Daneben ist jedoch von einer Gruppierung die Rede, die als „frühere Chassidim“ (Chassidim Rischonim/חסידים ראשונים) bezeichnet wird. Verschiedentlich berichten rabbinische Quellen von den besonderen Gewohnheiten dieser Frommen. Vor jedem Gebet sollen sie eine Stunde lang ihre Gedanken auf den Ewigen ausgerichtet haben. Selbst unter Lebensgefahr seien sie nicht bereit gewesen, ein einmal begonnenes Gebet abzubrechen (mBer V,1 mit bBer 32b; tBer III,20). Besonderen Wert hätten sie auf eine unbedingte Würdigung des Schabbat (bSchab 121b und 150b) und auf persönliche |19|Reinheit und Buße (bKer VI,3 mit tKer IV,4; tNed I,1 mit bNed 10a) gelegt. Auch in der Ausübung bestimmter wirtschaftlicher Aktivitäten (tPe’a III,8 [13]; bBQ 30a; bMen 40b) hätten sie überragende Sorgfalt walten lassen.

Aus all diesen Angaben wird jedoch nicht klar, ob es sich bei jenen Frommen um verschiedene Einzelpersonen, eine informell strukturierte Gruppierung oder gar (was jedoch eher unwahrscheinlich ist) um eine regelrechte Strömung gehandelt haben könnte.

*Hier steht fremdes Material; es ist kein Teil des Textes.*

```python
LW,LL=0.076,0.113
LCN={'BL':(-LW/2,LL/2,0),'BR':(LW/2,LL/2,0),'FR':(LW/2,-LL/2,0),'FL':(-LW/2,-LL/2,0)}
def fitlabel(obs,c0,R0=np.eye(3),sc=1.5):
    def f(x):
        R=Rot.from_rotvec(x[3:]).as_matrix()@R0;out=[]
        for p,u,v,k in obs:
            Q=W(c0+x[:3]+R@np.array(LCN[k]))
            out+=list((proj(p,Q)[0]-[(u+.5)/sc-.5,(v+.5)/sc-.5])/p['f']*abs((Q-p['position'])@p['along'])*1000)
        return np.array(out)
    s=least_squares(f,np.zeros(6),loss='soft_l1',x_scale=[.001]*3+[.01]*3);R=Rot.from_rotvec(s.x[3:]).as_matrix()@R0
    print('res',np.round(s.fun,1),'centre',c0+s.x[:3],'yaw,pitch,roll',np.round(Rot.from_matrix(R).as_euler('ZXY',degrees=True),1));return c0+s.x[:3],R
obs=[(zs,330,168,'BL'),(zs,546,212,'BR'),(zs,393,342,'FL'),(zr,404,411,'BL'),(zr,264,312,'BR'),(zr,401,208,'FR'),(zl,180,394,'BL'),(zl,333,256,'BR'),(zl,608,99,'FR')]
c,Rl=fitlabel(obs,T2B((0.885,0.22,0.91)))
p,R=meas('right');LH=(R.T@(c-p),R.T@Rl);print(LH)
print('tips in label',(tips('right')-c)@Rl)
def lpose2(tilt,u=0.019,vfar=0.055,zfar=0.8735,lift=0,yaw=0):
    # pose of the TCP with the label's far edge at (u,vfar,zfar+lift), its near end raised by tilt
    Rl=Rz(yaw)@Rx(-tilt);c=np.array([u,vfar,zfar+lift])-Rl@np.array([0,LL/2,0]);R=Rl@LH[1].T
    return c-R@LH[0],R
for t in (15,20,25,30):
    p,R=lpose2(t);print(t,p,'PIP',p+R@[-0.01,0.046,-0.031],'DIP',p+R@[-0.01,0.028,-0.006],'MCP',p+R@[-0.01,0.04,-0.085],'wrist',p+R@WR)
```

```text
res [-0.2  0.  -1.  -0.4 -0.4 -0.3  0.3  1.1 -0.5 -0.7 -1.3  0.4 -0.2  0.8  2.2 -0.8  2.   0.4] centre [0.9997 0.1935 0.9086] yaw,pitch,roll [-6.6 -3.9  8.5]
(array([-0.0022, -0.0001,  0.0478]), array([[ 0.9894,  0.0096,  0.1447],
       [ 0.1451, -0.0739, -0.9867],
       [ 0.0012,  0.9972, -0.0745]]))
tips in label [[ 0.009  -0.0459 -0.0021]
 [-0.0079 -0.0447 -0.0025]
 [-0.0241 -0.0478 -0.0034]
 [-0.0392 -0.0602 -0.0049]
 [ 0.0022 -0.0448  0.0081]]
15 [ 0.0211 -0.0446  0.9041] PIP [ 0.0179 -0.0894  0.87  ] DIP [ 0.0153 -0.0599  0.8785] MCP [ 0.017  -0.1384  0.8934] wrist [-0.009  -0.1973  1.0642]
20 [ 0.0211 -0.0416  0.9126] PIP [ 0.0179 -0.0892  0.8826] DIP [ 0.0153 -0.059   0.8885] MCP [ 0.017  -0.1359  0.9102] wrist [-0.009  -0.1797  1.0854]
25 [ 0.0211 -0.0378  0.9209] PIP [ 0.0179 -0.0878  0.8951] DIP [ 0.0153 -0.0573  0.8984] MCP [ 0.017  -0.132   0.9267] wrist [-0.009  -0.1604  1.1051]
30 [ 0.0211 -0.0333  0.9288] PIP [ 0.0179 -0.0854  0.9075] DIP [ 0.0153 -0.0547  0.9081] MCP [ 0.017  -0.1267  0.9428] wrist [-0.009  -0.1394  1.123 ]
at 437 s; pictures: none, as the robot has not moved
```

Eine weitere Facette der Verwendung des Begriffes zeigt sich in der Kombination der Chassidim mit den sogenannten ‚Männern der Tat‘ (אנשי מעשה/Ansché Ma’assé). So bietet die Mischna zum Abschluss des Traktats Sota (mSota IX, 15) einen ebenso kurzen wie merkwürdigen ‚historischen‘ Abriss von Tätigkeiten, Personen oder Ereignissen, die zu einem bestimmten Zeitpunkt aufhörten oder verschwanden. In diesem Kontext findet sich die folgende Aussage:

Von dem [Zeitpunkt] an, da Rabbi Chaniná ben Dośá gestorben war, verschwanden die ‚Männer der Tat‘ [Ansché Ma’assé]. Von dem [Zeitpunkt] an, als Rabbi Josse Qatnutá gestorben war, verschwanden die Chassidim. Warum wurde sein Name Qatnutá genannt? Weil er der Kleinste [qatnuta] der Chassidim war. (mSota IX,15; vgl. jSota IX,15.24c)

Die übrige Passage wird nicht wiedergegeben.